Ah, ce poison des sacro-saintes « attentes du public »! Côté face, une berceuse qu’on chante à l’oreille de l’auditeur pour l’endormir en lui donnant l’impression de satisfaire ses moindres désirs; côté pile, un épouvantail qu’on agite devant les scénaristes pour les obliger à édulcorer et simplifier leurs scénarios jusqu’à les vider de la moindre arête, mais bien souvent aussi du moindre goût.

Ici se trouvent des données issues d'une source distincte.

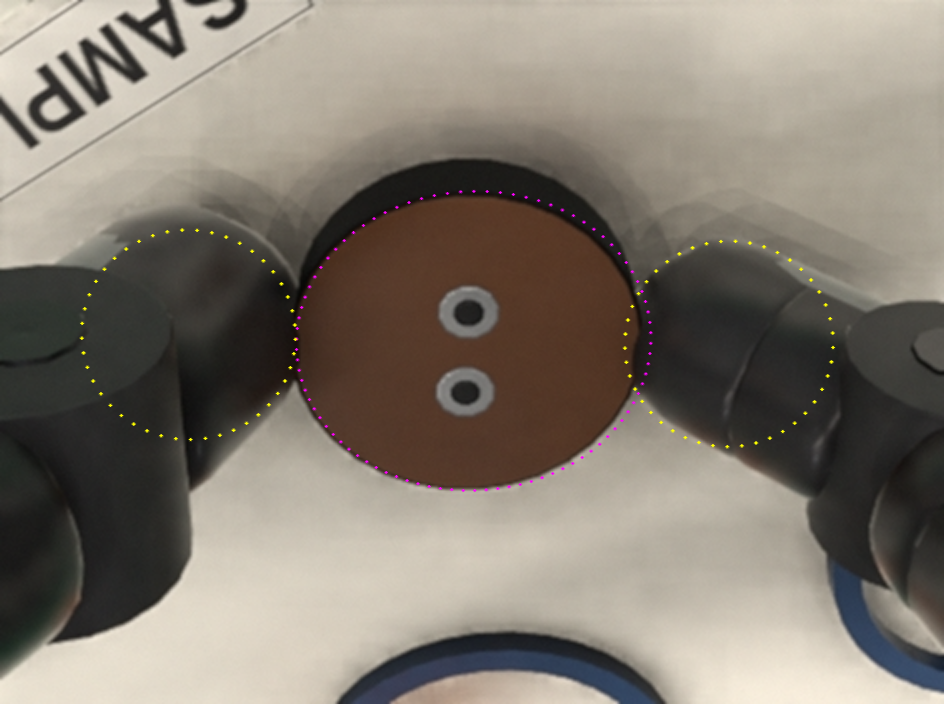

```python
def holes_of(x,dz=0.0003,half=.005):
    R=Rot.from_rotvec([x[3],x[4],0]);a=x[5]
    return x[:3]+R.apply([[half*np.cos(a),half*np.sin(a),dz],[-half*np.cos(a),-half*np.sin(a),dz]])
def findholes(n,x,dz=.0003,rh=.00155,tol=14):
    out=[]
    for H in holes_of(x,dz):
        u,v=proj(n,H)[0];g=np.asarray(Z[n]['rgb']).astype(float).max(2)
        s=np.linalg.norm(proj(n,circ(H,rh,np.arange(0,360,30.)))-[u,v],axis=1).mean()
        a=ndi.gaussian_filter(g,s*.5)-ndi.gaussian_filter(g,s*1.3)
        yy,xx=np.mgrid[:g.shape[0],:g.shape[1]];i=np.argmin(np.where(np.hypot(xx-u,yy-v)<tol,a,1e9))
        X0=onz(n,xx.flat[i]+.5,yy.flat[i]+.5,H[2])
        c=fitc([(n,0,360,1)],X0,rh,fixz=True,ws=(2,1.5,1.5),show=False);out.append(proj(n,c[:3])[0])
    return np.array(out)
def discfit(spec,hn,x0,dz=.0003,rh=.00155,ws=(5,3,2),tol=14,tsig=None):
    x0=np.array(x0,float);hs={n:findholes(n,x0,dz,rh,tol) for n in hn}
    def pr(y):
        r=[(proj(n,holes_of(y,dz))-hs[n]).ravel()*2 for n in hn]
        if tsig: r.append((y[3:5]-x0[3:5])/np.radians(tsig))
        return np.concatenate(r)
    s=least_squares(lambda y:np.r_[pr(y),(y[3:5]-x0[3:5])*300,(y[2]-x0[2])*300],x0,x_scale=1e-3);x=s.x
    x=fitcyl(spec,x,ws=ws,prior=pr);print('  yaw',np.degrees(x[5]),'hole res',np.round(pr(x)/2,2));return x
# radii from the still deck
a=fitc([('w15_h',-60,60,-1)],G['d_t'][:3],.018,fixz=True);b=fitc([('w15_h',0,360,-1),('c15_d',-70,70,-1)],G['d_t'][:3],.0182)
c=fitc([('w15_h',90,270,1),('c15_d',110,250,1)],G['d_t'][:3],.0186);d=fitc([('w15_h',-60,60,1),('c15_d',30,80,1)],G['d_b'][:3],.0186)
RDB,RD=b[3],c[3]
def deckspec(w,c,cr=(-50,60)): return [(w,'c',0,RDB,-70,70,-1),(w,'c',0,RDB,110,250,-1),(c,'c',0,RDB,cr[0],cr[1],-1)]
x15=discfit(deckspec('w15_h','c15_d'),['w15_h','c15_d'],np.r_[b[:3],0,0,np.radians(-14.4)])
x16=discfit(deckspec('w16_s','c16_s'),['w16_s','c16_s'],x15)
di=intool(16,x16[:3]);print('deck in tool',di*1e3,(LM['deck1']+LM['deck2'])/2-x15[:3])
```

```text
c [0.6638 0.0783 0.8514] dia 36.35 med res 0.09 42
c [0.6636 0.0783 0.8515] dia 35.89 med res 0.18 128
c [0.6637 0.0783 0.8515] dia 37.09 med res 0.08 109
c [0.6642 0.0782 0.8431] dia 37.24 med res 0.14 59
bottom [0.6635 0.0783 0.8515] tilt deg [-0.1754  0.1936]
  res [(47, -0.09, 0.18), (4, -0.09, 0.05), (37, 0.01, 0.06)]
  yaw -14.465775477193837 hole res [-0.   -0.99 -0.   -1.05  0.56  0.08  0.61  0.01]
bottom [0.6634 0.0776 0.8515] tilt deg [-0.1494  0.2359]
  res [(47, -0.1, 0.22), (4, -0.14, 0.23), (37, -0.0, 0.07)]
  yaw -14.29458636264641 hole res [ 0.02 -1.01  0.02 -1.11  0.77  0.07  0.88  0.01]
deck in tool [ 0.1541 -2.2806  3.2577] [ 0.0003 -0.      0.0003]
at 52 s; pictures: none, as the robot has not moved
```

L’édito de Laurent Raphaël

« Parce que tu comprends, les gens n’aiment pas être dérangés dans leurs habitudes, il ne faut pas les brusquer. Ils ont bossé toute la journée, ils sont crevés et n’ont pas envie de se prendre la tête quand ils rentrent chez eux. On doit les di-ver-tir! » Du côté de Reyers, cette incantation se résume en une phrase: « Pense au Hainaut quand tu écris! » Sous-entendu: ils ne sont pas très malins là-bas mais il faut se mettre à leur niveau, la majorité de notre audience habite cette province sinistrée. On n’invente rien, l’anecdote nous a été racontée par un candidat en lice pour décrocher le financement d’une des quatre séries télé que le tandem RTBF-Fédération Wallonie-Bruxelles s’est engagé à produire « afin de développer une offre de fiction belge francophone diversifiée et récurrente ». Une tentative salutaire de s’arracher au degré zéro de l’originalité sur ce terrain, en tout cas sur le papier car entre les intentions et la réalisation, il y a souvent une marge. Surtout quand on sait que les producteurs, anticipant les exigences de standardisation des chaînes, émasculent leurs propres projets, jusqu’à les rendre complètement insipides. A ce propos, il faut voir cette vidéo (tapez « si game of thrones était une série française » dans votre moteur de recherche) qui illustre en mode parodique ce qu’aurait donné une version hexagonale de la série culte. On ne tue pas le héros, trop traumatisant, on écarte le fantastique, trop geek, on évite l’hiver, trop triste, etc.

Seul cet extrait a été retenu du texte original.